After all, how many earth shattering events can we take in a 36-month period? I couldn’t imagine we had room for one more.

So, there were many millions of people that got a headstart buying toilet paper and hand sanitizer and I was one of the people standing in a grocery store aisle with a vacant look on my face and an empty cart, as if I were starring in my own dystopian novel.

Where was I when the apocalypse came to my corner store?

The world is out of hand sanitizer thanks to the first million shoppers at the beginning of this crisis who bought 10 bottles each for themselves, believing a lifetime supply would be enough to make them feel better about the times we’re living in.

But necessity is the mother of invention; I decided I’d make my own. I just needed some aloe vera and some isopropyl alcohol and a little ingenuity. And maybe some goggles and a fire extinguisher.

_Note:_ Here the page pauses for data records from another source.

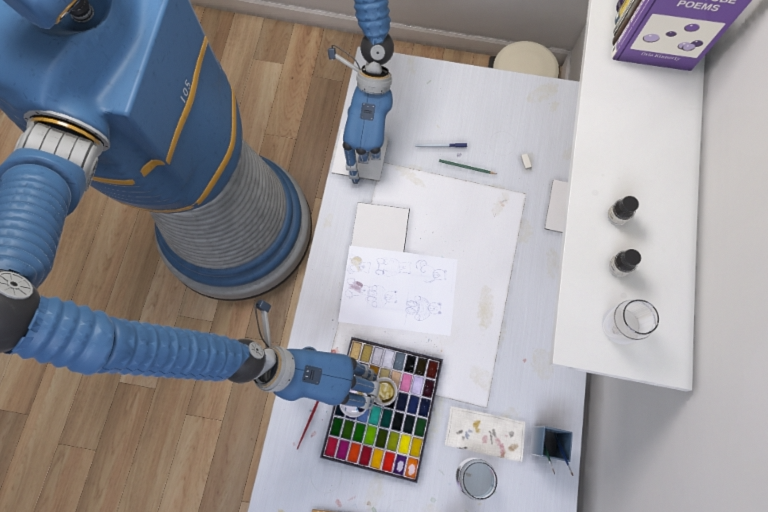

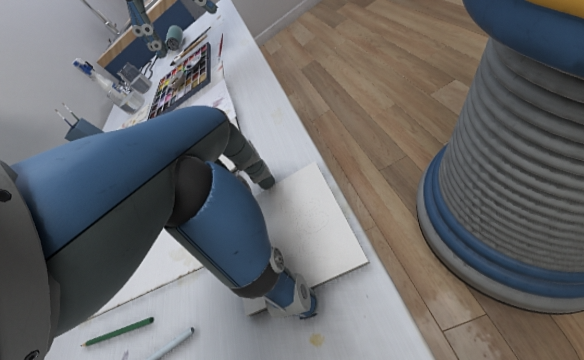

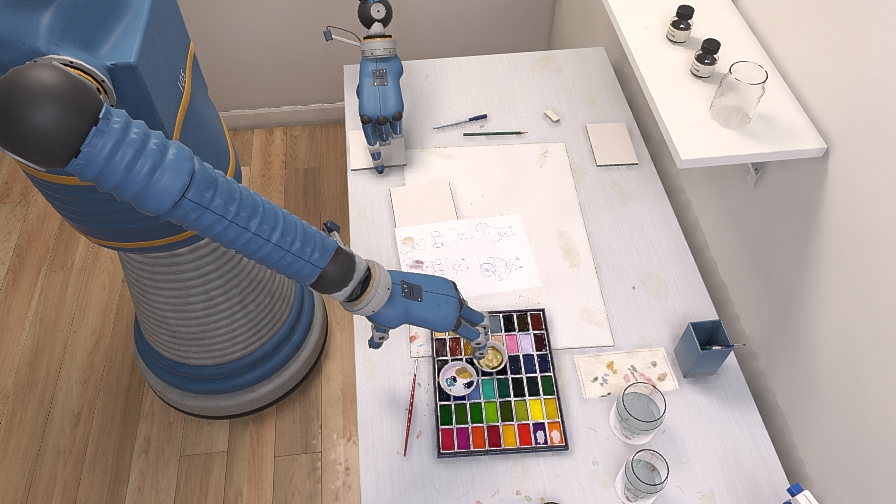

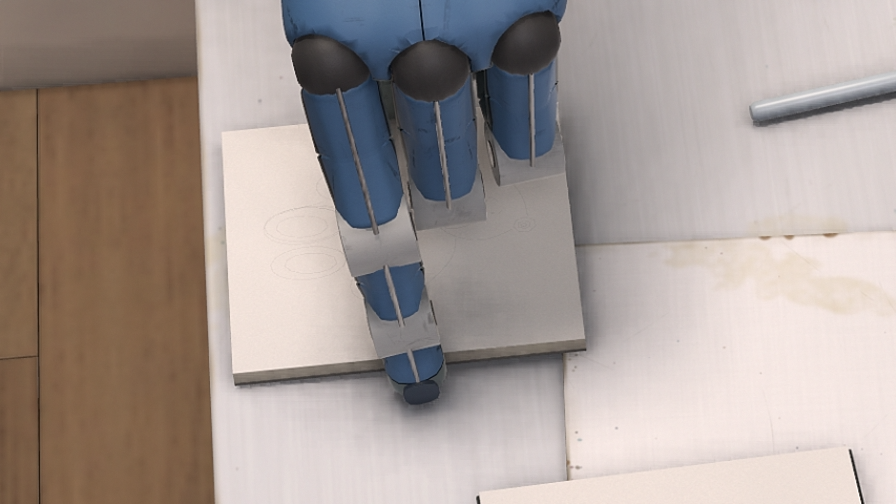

I love those moments when you think you’re so crafty, so ahead of everyone else, that you’re going to save yourself by doing something no one else thought of. They’re humbling moments, to be sure.

I ran to the drug store to buy some aloe vera only to be laughed at by the store clerk.

“Oh goodness,” she said, “we ran out of that weeks ago.” I guess I wasn’t the only one who thought of making it myself.

Fine, then I’ll make my own aloe vera, I told my husband, imbuing myself with the confidence of a chemistry major who had a supply of lye and glass test tubes in her garage.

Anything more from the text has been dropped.